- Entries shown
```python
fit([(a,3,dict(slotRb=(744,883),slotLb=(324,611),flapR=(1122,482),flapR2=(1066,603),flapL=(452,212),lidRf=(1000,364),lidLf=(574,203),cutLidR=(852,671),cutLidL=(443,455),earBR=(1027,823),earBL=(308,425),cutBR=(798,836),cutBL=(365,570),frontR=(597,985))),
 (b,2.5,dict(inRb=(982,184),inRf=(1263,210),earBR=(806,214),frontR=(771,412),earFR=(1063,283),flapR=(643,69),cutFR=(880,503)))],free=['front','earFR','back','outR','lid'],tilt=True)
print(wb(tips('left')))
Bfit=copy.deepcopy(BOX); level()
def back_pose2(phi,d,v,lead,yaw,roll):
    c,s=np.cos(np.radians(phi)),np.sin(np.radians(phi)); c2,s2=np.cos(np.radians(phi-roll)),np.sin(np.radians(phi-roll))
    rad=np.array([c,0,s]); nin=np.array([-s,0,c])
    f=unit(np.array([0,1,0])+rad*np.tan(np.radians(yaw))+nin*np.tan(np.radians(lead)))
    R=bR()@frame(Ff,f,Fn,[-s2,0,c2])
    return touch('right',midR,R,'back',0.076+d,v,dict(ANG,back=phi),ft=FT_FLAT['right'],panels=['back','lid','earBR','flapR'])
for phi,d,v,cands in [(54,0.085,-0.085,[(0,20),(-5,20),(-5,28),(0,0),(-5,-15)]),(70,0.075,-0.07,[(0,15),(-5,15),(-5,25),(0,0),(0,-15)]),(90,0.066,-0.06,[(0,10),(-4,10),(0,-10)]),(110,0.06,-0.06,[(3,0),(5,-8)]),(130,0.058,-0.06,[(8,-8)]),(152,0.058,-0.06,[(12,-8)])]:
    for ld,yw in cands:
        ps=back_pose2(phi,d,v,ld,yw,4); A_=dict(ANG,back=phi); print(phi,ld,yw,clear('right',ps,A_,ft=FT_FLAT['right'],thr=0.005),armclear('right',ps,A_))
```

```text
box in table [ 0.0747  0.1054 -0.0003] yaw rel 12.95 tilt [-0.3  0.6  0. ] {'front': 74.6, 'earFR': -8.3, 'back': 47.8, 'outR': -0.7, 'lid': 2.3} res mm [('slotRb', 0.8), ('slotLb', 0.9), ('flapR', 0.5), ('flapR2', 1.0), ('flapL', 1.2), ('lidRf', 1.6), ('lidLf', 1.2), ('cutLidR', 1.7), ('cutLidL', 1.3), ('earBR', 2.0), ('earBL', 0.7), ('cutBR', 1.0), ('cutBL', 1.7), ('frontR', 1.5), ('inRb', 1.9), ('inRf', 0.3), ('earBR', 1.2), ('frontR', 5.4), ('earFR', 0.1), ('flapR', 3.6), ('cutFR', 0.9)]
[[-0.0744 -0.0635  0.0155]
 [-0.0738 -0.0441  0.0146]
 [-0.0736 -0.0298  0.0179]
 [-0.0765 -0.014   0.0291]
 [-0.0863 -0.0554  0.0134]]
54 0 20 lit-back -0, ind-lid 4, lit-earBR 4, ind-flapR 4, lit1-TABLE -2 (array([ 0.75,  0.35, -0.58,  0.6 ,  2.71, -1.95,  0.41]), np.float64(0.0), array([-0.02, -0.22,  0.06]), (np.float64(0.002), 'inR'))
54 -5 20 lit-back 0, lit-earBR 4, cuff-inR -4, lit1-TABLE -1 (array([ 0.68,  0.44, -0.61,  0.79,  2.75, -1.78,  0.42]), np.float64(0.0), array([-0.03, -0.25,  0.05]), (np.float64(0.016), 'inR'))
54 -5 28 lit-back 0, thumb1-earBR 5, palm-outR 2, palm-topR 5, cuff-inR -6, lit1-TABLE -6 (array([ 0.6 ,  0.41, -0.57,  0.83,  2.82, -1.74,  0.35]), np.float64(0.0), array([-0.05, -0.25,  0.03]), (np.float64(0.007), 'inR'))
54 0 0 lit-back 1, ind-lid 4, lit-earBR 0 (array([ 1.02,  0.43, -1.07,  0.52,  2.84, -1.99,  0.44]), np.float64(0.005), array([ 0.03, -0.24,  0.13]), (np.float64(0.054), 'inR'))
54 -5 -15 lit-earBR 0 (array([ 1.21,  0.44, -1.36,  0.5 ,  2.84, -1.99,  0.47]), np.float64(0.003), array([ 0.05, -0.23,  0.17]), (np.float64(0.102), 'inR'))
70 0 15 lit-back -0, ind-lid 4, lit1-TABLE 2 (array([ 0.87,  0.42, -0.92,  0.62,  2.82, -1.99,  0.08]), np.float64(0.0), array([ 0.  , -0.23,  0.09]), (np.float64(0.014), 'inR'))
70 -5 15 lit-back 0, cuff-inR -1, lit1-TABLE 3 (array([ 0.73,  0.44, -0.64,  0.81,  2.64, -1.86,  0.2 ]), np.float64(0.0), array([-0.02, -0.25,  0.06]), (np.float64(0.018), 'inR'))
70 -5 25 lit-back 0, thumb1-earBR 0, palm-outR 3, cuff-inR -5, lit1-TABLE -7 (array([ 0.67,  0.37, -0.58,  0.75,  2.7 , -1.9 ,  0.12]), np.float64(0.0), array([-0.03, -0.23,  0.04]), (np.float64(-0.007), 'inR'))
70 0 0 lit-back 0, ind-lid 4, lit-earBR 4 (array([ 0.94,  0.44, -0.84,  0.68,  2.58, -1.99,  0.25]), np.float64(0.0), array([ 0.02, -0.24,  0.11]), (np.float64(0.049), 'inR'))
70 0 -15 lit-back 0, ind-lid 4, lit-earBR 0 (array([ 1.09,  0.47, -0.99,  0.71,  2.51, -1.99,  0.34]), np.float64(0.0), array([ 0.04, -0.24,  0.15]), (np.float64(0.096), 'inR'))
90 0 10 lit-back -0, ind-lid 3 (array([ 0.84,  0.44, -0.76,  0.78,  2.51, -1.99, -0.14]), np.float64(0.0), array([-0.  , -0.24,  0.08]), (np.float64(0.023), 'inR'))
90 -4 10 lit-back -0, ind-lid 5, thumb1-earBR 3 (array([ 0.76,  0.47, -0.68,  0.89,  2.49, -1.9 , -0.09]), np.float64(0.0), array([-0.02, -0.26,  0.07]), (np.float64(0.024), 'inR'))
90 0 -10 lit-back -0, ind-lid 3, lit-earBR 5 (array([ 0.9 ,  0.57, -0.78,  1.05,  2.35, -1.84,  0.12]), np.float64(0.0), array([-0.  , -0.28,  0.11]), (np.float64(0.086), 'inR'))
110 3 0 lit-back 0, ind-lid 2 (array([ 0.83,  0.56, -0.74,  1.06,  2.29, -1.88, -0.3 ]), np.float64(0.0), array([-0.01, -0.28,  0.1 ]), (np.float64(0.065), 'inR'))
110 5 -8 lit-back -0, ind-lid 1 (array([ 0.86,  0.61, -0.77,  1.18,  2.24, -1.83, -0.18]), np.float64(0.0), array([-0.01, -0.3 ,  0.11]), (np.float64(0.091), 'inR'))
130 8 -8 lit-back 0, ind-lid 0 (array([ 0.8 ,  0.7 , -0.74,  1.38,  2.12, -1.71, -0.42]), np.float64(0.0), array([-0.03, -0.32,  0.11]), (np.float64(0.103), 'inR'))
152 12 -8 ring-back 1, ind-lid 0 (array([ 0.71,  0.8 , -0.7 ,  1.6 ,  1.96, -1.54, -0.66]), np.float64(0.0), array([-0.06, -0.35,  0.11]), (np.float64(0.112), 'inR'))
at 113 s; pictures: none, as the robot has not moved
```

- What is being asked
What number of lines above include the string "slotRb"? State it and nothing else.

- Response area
2